Lesson 1
Project objective
- To familiarise pupils with energy sources, including solar energy;
- To develop students’ 4K skills;
- To make a solar tracker out of improvised materials.
Teacher’s guide
- In the experimental part of the project, pupils work in groups of 3-4 people.
- Pupils should be introduced to topics like ecology.
- Before starting the experimental part, familiarise and provide the students with all the necessary materials.
- Give a brief instruction on how to use the hot melt glue.
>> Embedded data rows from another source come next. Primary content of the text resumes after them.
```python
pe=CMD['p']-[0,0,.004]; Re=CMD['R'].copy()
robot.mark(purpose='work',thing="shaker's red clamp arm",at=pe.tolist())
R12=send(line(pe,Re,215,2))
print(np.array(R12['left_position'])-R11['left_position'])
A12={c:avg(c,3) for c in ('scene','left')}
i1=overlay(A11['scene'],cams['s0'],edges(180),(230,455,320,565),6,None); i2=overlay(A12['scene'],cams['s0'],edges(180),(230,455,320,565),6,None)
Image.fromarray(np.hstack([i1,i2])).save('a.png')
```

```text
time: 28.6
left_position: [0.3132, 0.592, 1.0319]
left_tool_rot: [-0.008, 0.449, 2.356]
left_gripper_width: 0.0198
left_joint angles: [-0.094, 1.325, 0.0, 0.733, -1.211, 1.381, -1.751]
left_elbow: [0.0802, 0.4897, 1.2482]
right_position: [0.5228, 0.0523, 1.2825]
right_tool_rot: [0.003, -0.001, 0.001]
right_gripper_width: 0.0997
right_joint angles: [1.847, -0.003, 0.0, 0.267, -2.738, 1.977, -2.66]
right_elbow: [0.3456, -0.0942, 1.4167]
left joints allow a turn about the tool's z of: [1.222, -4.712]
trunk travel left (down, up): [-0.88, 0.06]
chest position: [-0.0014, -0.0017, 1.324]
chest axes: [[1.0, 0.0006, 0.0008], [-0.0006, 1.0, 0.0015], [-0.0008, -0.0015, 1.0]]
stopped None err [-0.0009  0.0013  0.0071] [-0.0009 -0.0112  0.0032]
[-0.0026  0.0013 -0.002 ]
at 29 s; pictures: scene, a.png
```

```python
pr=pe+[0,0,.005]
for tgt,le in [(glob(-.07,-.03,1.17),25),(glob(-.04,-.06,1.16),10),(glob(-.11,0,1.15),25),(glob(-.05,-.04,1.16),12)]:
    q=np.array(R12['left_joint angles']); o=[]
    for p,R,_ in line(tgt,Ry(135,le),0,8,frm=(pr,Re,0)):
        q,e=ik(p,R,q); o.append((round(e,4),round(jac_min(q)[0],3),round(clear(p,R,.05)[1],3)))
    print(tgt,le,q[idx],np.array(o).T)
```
For the evaluation of the project, in the first week, provide this material (PBL rubrics) to the students so that:
- students understand in advance what criteria they need to be prepared for,
- students will be able to self-evaluate for their peers.
Theoretical part
A solar tracker is a system that positions an object at an angle in relation to the sun. The most common applications for solar trackers are to position photovoltaic panels (PVs) so that they remain perpendicular to the sun’s rays, and to position space telescopes so that they can determine the direction of the sun. Photovoltaic solar trackers adjust the direction in which the solar panel operates according to the position of the Sun in the sky. By holding the panel perpendicular to the sun, more sunlight hits the solar panel, the glass light is reflected and more energy is absorbed. This energy can be converted into energy.
How does the tracker know where the sun is?
There are several methods of how a tracker ‘knows’ during the day that it is time to turn the panels.
Photodetectors. Special devices (photodetectors) receive sunlight, the system analyzes this data and adjusts the position of the photodetectors until the same amount of light falls on all the photodetectors. As soon as the light starts to fall at an angle again, the system recognises this and corrects the position again. It’s a simple, cost-effective solution, with the only drawback being that trackers don’t work on overcast skies. Manual control. You can save money by not using clever electronics, but by operating the tracker manually. Of course, this is not an option to increase daylight output, but it is much more convenient to change the seasonal angle of the panels.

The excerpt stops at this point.